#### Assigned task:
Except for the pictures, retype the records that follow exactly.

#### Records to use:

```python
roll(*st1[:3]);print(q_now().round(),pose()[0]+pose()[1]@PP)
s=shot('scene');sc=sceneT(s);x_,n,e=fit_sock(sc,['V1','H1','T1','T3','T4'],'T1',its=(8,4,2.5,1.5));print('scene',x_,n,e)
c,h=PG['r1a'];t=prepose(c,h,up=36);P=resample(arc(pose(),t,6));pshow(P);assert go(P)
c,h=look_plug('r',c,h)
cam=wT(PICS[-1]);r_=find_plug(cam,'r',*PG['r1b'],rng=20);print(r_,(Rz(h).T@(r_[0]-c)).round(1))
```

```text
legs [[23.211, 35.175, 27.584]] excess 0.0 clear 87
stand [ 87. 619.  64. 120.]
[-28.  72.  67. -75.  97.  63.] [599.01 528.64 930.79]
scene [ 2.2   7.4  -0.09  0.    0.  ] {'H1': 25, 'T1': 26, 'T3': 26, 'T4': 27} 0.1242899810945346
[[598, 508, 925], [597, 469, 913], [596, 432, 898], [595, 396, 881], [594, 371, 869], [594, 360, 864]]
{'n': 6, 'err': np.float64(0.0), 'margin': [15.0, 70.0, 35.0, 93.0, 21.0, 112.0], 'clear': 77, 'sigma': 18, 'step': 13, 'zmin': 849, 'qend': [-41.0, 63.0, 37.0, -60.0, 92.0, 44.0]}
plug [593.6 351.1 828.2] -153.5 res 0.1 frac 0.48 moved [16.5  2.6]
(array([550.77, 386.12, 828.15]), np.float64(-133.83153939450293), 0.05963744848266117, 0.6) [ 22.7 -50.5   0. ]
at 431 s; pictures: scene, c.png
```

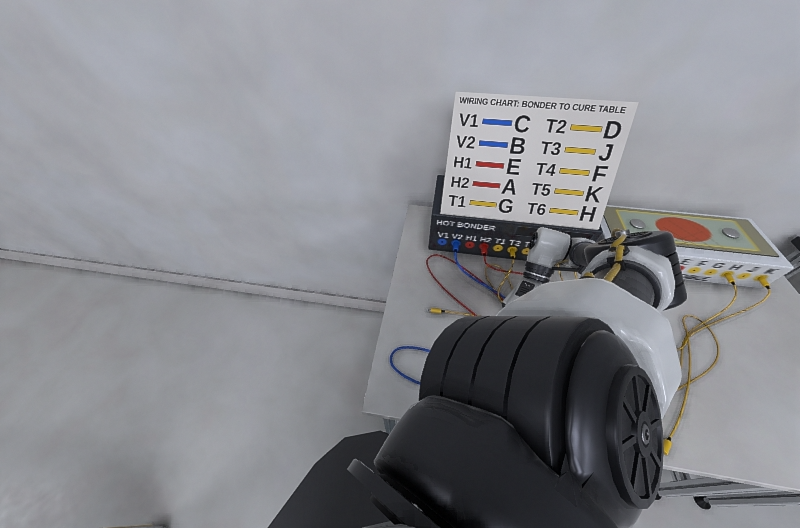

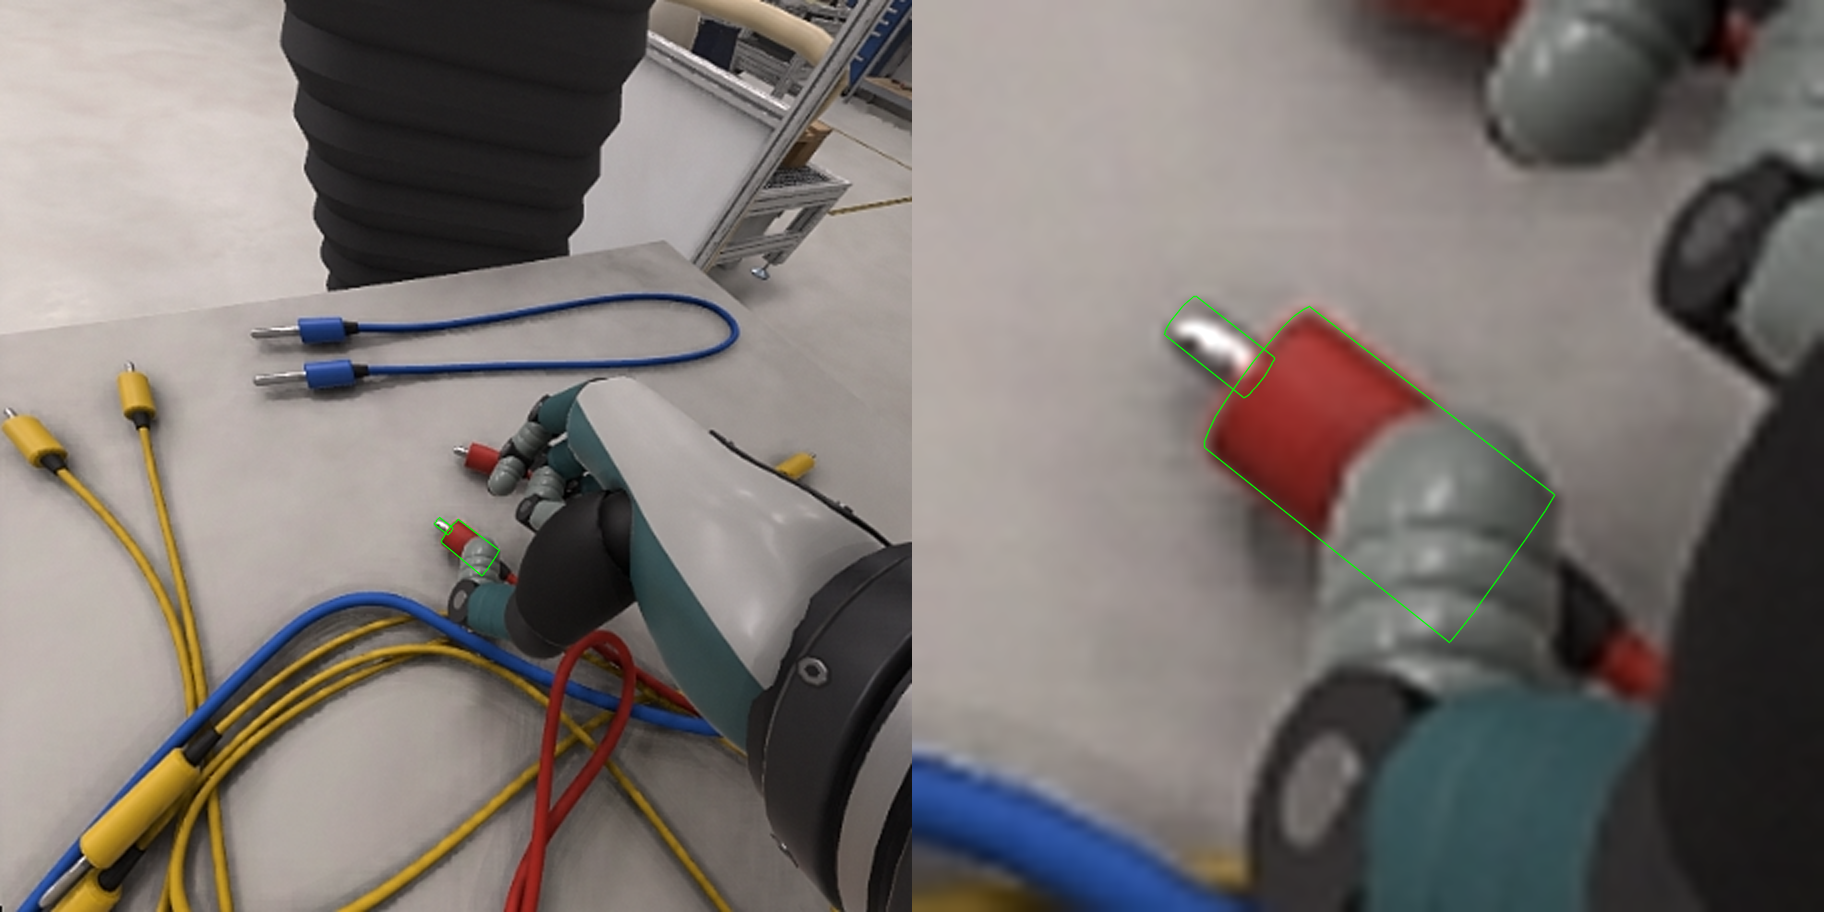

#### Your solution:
```python
roll(*st1[:3]);print(q_now().round(),pose()[0]+pose()[1]@PP)
s=shot('scene');sc=sceneT(s);x_,n,e=fit_sock(sc,['V1','H1','T1','T3','T4'],'T1',its=(8,4,2.5,1.5));print('scene',x_,n,e)
c,h=PG['r1a'];t=prepose(c,h,up=36);P=resample(arc(pose(),t,6));pshow(P);assert go(P)
c,h=look_plug('r',c,h)
cam=wT(PICS[-1]);r_=find_plug(cam,'r',*PG['r1b'],rng=20);print(r_,(Rz(h).T@(r_[0]-c)).round(1))
```

```text
legs [[23.211, 35.175, 27.584]] excess 0.0 clear 87
stand [ 87. 619.  64. 120.]
[-28.  72.  67. -75.  97.  63.] [599.01 528.64 930.79]
scene [ 2.2   7.4  -0.09  0.    0.  ] {'H1': 25, 'T1': 26, 'T3': 26, 'T4': 27} 0.1242899810945346
[[598, 508, 925], [597, 469, 913], [596, 432, 898], [595, 396, 881], [594, 371, 869], [594, 360, 864]]
{'n': 6, 'err': np.float64(0.0), 'margin': [15.0, 70.0, 35.0, 93.0, 21.0, 112.0], 'clear': 77, 'sigma': 18, 'step': 13, 'zmin': 849, 'qend': [-41.0, 63.0, 37.0, -60.0, 92.0, 44.0]}
plug [593.6 351.1 828.2] -153.5 res 0.1 frac 0.48 moved [16.5  2.6]
(array([550.77, 386.12, 828.15]), np.float64(-133.83153939450293), 0.05963744848266117, 0.6) [ 22.7 -50.5   0. ]
at 431 s; pictures: scene, c.png
```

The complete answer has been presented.